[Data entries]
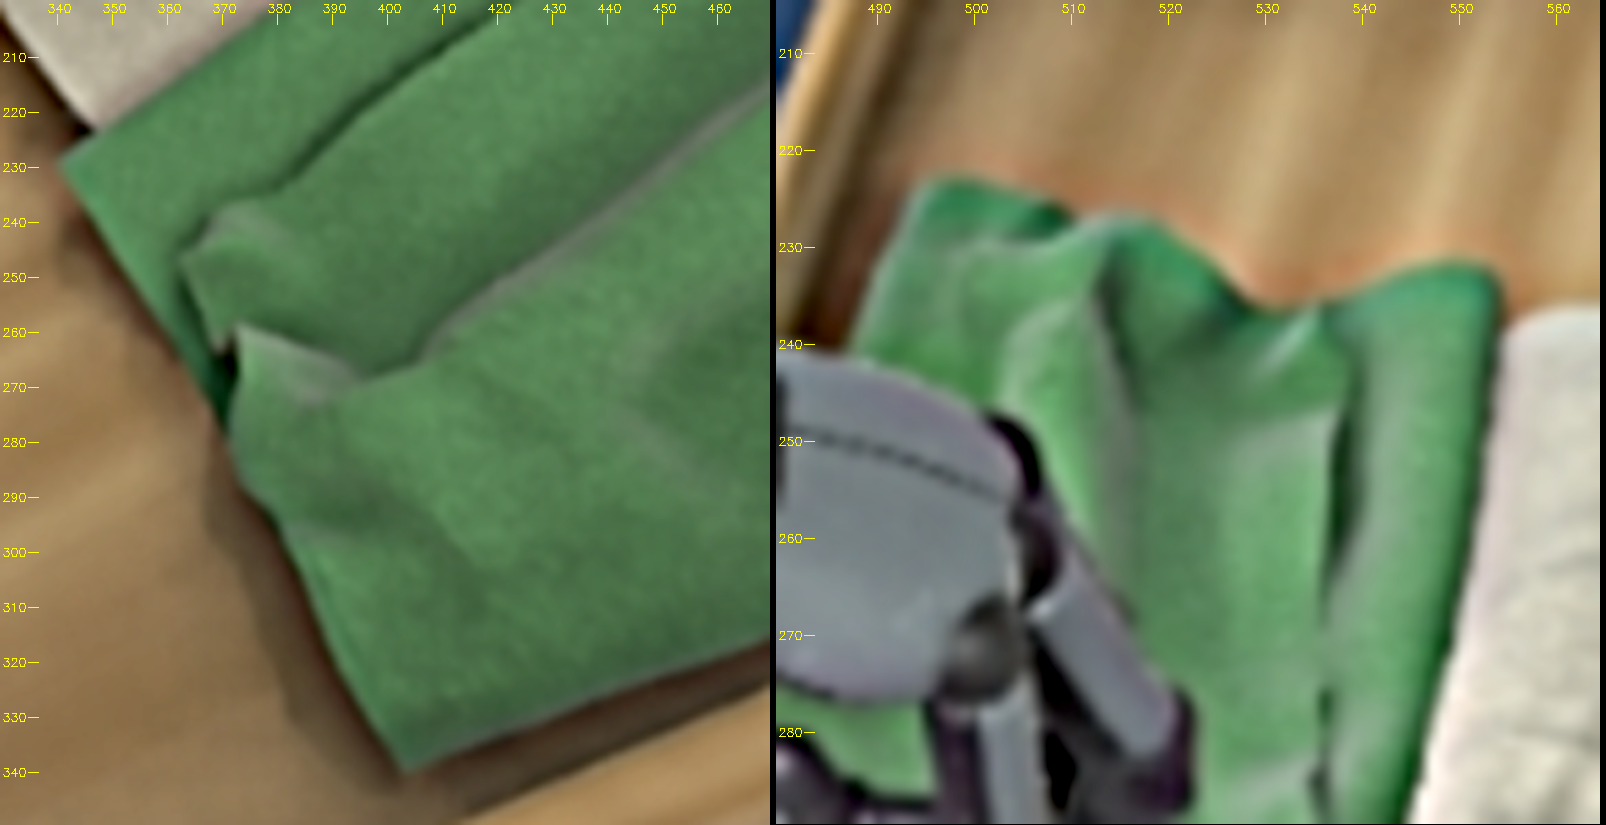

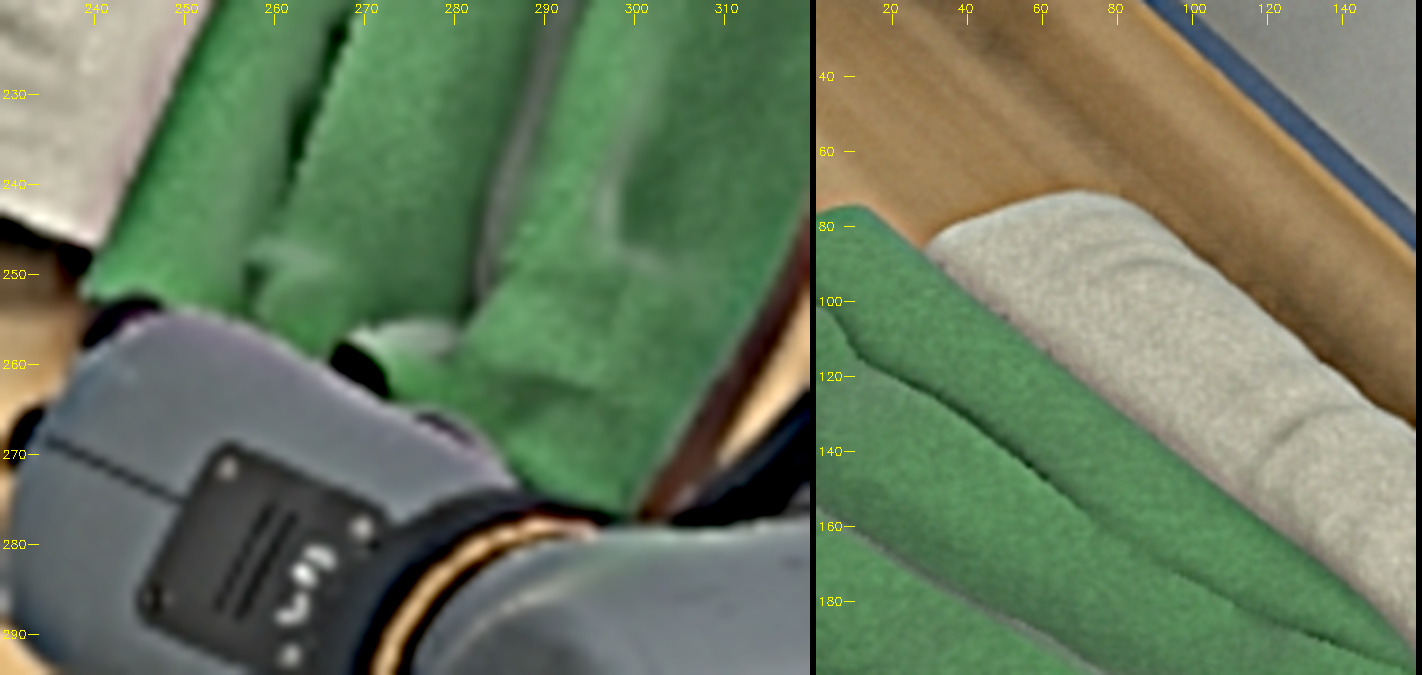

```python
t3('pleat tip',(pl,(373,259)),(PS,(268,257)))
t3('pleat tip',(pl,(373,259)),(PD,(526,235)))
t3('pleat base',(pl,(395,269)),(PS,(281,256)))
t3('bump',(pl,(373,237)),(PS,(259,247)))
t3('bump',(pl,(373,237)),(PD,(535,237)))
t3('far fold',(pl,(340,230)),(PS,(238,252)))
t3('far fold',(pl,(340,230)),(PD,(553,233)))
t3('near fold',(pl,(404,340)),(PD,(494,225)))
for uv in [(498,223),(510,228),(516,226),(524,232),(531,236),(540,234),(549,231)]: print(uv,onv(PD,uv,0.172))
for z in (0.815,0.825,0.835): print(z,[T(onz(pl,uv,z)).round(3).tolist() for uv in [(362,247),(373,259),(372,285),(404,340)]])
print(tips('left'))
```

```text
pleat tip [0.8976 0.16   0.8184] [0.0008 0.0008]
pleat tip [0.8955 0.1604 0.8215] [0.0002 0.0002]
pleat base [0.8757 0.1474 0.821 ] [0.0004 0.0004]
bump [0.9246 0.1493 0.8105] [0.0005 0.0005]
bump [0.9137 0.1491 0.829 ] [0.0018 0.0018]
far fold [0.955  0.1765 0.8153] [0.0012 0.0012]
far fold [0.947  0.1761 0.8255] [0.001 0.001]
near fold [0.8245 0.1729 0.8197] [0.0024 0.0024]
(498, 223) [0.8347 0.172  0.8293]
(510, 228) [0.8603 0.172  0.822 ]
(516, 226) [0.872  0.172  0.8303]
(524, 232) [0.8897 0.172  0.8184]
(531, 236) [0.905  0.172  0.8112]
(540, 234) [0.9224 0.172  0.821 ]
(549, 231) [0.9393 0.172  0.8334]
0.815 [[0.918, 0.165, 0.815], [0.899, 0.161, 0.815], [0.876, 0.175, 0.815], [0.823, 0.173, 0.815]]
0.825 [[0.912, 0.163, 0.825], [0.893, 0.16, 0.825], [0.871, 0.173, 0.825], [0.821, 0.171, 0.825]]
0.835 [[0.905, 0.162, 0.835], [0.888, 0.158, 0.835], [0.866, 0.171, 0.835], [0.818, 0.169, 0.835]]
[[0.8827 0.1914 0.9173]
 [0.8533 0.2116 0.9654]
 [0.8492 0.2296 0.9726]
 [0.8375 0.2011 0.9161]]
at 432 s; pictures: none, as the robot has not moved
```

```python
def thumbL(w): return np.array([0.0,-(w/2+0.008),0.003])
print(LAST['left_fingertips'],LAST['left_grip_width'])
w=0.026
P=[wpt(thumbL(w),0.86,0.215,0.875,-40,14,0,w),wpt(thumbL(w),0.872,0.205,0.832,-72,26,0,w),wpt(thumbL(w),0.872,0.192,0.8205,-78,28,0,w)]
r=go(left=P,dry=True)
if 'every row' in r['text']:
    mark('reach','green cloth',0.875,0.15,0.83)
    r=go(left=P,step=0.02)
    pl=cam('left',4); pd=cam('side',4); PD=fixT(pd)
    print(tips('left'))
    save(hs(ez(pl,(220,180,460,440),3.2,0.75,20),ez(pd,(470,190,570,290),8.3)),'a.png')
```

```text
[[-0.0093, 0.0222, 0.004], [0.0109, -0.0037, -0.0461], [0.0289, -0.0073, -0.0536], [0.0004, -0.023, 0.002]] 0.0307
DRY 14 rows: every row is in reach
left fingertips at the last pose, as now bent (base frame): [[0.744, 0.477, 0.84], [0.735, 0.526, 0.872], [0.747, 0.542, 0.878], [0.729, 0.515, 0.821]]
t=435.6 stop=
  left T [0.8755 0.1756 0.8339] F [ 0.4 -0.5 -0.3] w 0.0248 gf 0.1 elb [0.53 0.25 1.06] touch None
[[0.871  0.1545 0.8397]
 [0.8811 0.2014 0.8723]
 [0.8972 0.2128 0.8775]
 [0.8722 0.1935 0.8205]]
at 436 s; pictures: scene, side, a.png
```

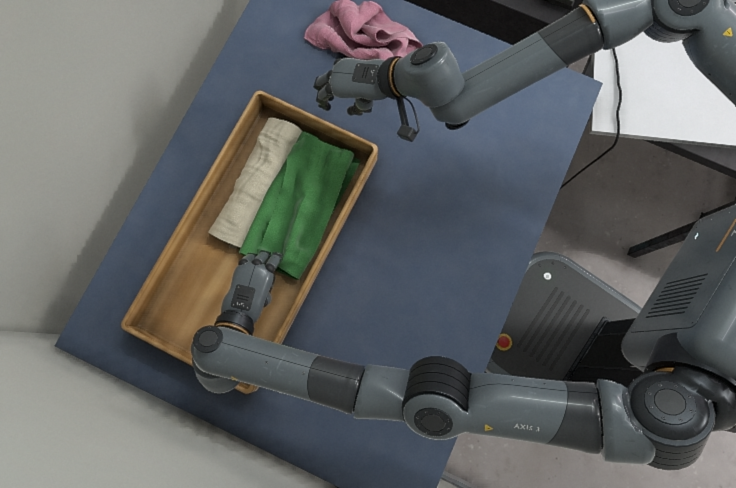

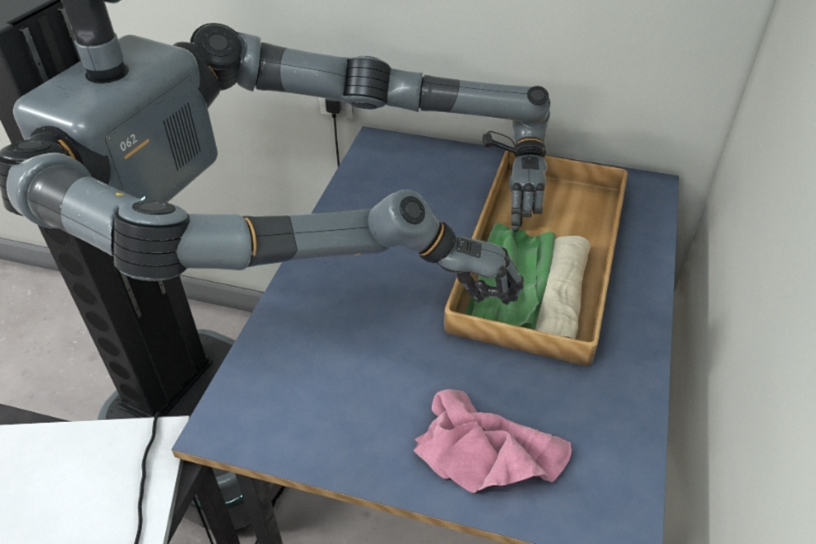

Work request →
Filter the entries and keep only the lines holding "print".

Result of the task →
for uv in [(498,223),(510,228),(516,226),(524,232),(531,236),(540,234),(549,231)]: print(uv,onv(PD,uv,0.172))
for z in (0.815,0.825,0.835): print(z,[T(onz(pl,uv,z)).round(3).tolist() for uv in [(362,247),(373,259),(372,285),(404,340)]])
print(tips('left'))
print(LAST['left_fingertips'],LAST['left_grip_width'])
    print(tips('left'))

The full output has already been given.